Jessica begins viewing the footage on the USB stick, seeing the Flock brutally beat a girl to death. She then hears noises and goes to investigate, being attacked by a demonic cultist in the process. She returns to the safety of her office and continues the footage, which shows the police interrogation videos of the demented Malum Flock followers. Her hallucinations continue until Officers Price and Hudson arrive and talk with her more about Will's massacre at the department. In a trance, Jessica witnesses a gathering of the Flock, seeing them holding a baby; which turns out to be herself. She hears the cries of the homeless man and goes to help him. Upon doing so, the man escapes into the building and Jessica is left to fend off a mangled demonic cultist; she ends up accidentally shooting and killing the pig from earlier.

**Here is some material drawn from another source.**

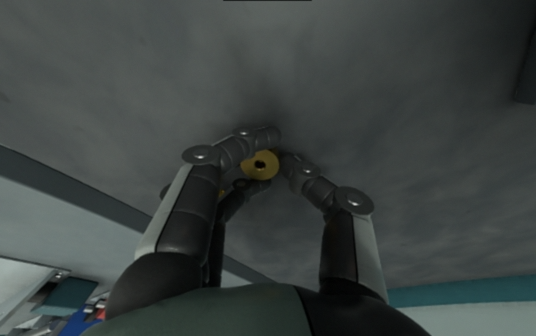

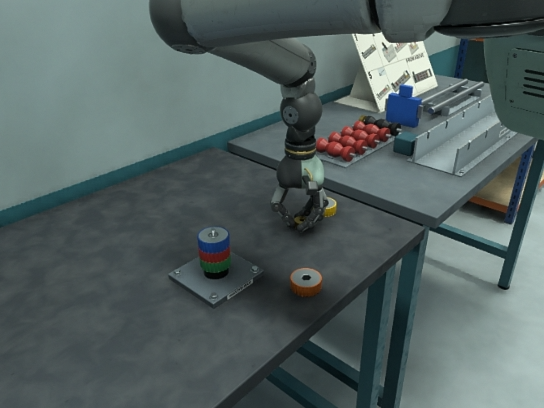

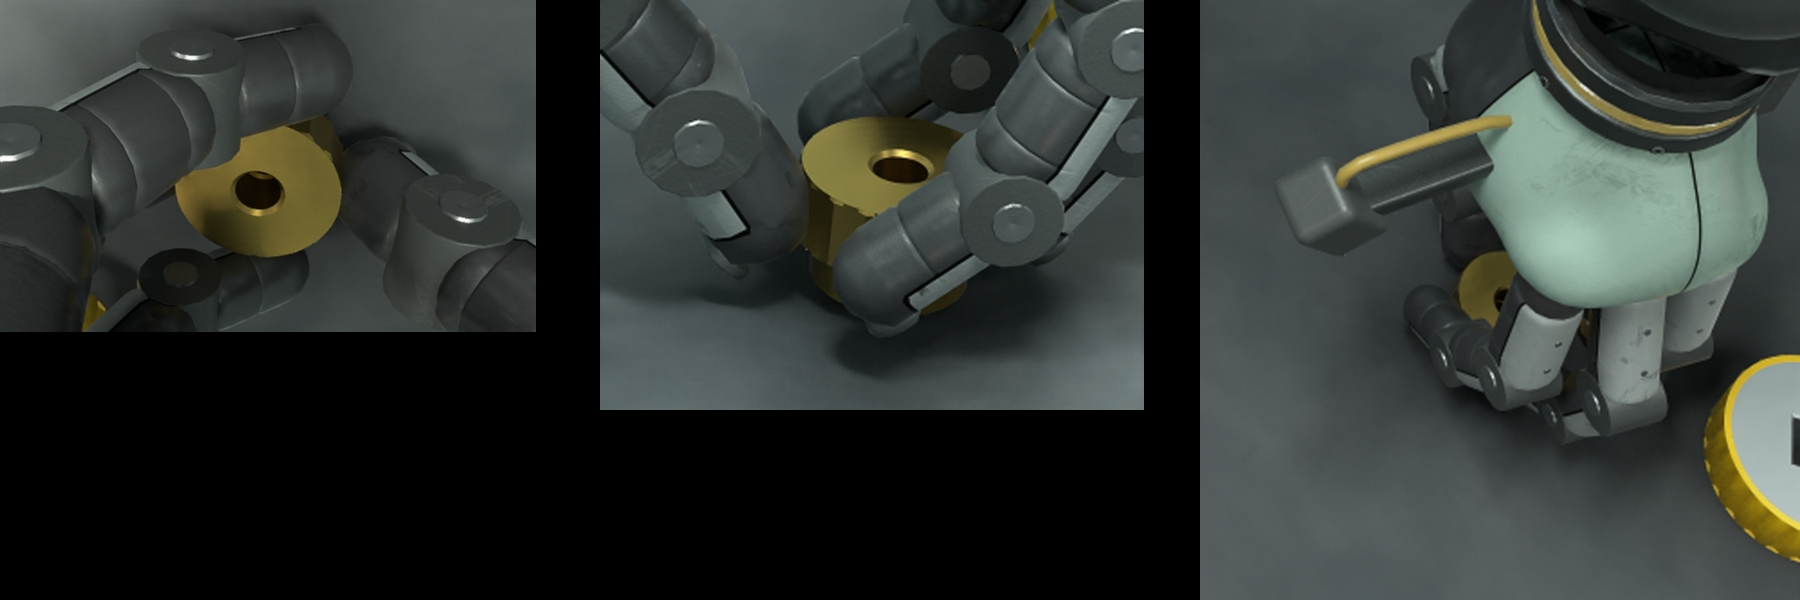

Diane arrives at the police department and admits to Jessica that she knew John Malum, the leader of the Flock, for a long time. Jessica keeps Diane safe in the office and goes to investigate more noises, find a cultist holding a young woman at gunpoint. After an exchange of harsh words, the young woman and the cultist are shot and killed, leading to a large group of cultists to chase after Jessica. Diane goes missing and Jessica sets out to find her, having a deadly encounter with the homeless man. The rest of the cultists roam the police department, calling for Jessica to find and kill them as they murder Monica, Julie and Ana before her eyes.

Deciding to deal with the cultists once and for all, she retrieves a shotgun to clear out the rest of the police department. She follows cries and voices deep within the building, descending down some stairs where she finds the many demonic-looking cultists in disturbing situations. They point Jessica into a room where she encounters John Malum and his followers. As the cultists taunt Jessica, the Low God reveals itself; the being who the Malum Flock answers to. Jessica fires at the demonic beast and ends up back in the halls of the police department, shooting at who she believes to be cultists. After managing to mortality wound one, its revealed that Jessica actually shot and killed Diane.

Jessica breaks down and the Malum Flock cheer and mock her for it. Jessica, in her grief; decides to commit suicide just like her father Will. As she dies, the cultists disappear as if they never existed.

Jessica then becomes one with the Low God, its sacrifice complete.

==Production==
Principal photography took place on location in an abandoned prison in downtown Louisville, Kentucky, from August to September 2022.

==Release==
Malum received a theatrical release in the United States on March 31, 2023. The film was released on video-on-demand (VOD) and digital platforms on May 16, 2023.

==Critical reception==

Matt Zoller Seitz of RogerEbert.com gave Malum three out of four stars, and wrote that the film is most "impressive when it turns its talented ensemble cast loose on material that was obviously a lot of fun to play with." Matt Donago of Paste commended the film for its "gruesome indie [special] effects", and concluded that "DiBlasi delivers what Last Shift fans will once again enjoy. That's what's slightly disappointing: Malum differentiates [itself from Last Shift], but does it differentiate enough?" The Austin Chronicles Richard Whittaker gave the film two out of five stars, criticizing its use of jump scares and writing: "At least Last Shift had a grubby ingenuity. Malum has enough budget to be too glossy to be gutter fun, and adds little visually much beyond some very mediocre practical effects, often feeling that – yet again – its ambitions outstripped its grasp."